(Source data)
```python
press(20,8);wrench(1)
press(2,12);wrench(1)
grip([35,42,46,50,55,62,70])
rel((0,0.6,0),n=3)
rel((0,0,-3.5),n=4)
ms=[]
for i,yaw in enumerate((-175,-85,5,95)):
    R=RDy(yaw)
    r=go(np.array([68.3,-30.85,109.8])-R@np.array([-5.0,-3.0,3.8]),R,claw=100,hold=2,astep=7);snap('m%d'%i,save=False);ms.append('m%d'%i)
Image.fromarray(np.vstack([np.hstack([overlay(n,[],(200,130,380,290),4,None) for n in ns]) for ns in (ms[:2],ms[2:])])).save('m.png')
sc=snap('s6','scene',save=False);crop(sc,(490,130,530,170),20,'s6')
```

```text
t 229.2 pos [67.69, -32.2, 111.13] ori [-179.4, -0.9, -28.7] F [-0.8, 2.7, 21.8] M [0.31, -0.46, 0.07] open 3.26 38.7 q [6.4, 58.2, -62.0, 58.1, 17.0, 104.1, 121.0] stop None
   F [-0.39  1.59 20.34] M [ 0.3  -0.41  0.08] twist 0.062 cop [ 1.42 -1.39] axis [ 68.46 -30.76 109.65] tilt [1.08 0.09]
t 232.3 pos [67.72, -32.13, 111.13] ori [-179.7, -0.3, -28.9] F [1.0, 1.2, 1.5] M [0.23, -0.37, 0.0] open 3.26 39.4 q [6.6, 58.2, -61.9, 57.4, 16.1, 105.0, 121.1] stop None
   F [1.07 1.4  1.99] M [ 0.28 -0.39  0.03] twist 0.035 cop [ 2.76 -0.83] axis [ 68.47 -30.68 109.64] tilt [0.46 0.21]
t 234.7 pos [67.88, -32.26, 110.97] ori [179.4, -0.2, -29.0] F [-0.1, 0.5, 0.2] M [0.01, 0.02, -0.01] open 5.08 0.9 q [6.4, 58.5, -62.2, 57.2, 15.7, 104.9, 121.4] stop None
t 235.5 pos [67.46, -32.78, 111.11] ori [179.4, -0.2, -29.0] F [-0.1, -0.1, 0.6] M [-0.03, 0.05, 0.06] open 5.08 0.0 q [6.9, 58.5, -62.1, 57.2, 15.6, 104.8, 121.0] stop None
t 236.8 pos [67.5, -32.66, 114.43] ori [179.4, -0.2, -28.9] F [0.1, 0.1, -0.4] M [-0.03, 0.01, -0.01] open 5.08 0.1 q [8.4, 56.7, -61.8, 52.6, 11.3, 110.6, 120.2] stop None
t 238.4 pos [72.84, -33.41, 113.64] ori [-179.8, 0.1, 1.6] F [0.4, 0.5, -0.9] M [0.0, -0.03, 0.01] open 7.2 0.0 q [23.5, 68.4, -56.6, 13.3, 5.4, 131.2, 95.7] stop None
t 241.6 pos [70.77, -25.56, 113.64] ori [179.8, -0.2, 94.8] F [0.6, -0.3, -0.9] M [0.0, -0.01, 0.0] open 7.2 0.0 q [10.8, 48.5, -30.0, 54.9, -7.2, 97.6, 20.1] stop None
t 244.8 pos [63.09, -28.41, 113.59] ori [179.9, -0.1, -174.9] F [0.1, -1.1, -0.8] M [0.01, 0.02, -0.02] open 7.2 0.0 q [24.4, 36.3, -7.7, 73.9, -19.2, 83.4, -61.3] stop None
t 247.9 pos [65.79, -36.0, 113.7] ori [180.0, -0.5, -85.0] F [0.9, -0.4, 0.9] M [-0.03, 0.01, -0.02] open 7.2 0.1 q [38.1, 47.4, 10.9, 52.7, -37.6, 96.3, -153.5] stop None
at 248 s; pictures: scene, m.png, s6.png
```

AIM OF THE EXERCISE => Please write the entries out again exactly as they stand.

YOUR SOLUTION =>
```python
press(20,8);wrench(1)
press(2,12);wrench(1)
grip([35,42,46,50,55,62,70])
rel((0,0.6,0),n=3)
rel((0,0,-3.5),n=4)
ms=[]
for i,yaw in enumerate((-175,-85,5,95)):
    R=RDy(yaw)
    r=go(np.array([68.3,-30.85,109.8])-R@np.array([-5.0,-3.0,3.8]),R,claw=100,hold=2,astep=7);snap('m%d'%i,save=False);ms.append('m%d'%i)
Image.fromarray(np.vstack([np.hstack([overlay(n,[],(200,130,380,290),4,None) for n in ns]) for ns in (ms[:2],ms[2:])])).save('m.png')
sc=snap('s6','scene',save=False);crop(sc,(490,130,530,170),20,'s6')
```

```text
t 229.2 pos [67.69, -32.2, 111.13] ori [-179.4, -0.9, -28.7] F [-0.8, 2.7, 21.8] M [0.31, -0.46, 0.07] open 3.26 38.7 q [6.4, 58.2, -62.0, 58.1, 17.0, 104.1, 121.0] stop None
   F [-0.39  1.59 20.34] M [ 0.3  -0.41  0.08] twist 0.062 cop [ 1.42 -1.39] axis [ 68.46 -30.76 109.65] tilt [1.08 0.09]
t 232.3 pos [67.72, -32.13, 111.13] ori [-179.7, -0.3, -28.9] F [1.0, 1.2, 1.5] M [0.23, -0.37, 0.0] open 3.26 39.4 q [6.6, 58.2, -61.9, 57.4, 16.1, 105.0, 121.1] stop None
   F [1.07 1.4  1.99] M [ 0.28 -0.39  0.03] twist 0.035 cop [ 2.76 -0.83] axis [ 68.47 -30.68 109.64] tilt [0.46 0.21]
t 234.7 pos [67.88, -32.26, 110.97] ori [179.4, -0.2, -29.0] F [-0.1, 0.5, 0.2] M [0.01, 0.02, -0.01] open 5.08 0.9 q [6.4, 58.5, -62.2, 57.2, 15.7, 104.9, 121.4] stop None
t 235.5 pos [67.46, -32.78, 111.11] ori [179.4, -0.2, -29.0] F [-0.1, -0.1, 0.6] M [-0.03, 0.05, 0.06] open 5.08 0.0 q [6.9, 58.5, -62.1, 57.2, 15.6, 104.8, 121.0] stop None
t 236.8 pos [67.5, -32.66, 114.43] ori [179.4, -0.2, -28.9] F [0.1, 0.1, -0.4] M [-0.03, 0.01, -0.01] open 5.08 0.1 q [8.4, 56.7, -61.8, 52.6, 11.3, 110.6, 120.2] stop None
t 238.4 pos [72.84, -33.41, 113.64] ori [-179.8, 0.1, 1.6] F [0.4, 0.5, -0.9] M [0.0, -0.03, 0.01] open 7.2 0.0 q [23.5, 68.4, -56.6, 13.3, 5.4, 131.2, 95.7] stop None
t 241.6 pos [70.77, -25.56, 113.64] ori [179.8, -0.2, 94.8] F [0.6, -0.3, -0.9] M [0.0, -0.01, 0.0] open 7.2 0.0 q [10.8, 48.5, -30.0, 54.9, -7.2, 97.6, 20.1] stop None
t 244.8 pos [63.09, -28.41, 113.59] ori [179.9, -0.1, -174.9] F [0.1, -1.1, -0.8] M [0.01, 0.02, -0.02] open 7.2 0.0 q [24.4, 36.3, -7.7, 73.9, -19.2, 83.4, -61.3] stop None
t 247.9 pos [65.79, -36.0, 113.7] ori [180.0, -0.5, -85.0] F [0.9, -0.4, 0.9] M [-0.03, 0.01, -0.02] open 7.2 0.1 q [38.1, 47.4, 10.9, 52.7, -37.6, 96.3, -153.5] stop None
at 248 s; pictures: scene, m.png, s6.png
```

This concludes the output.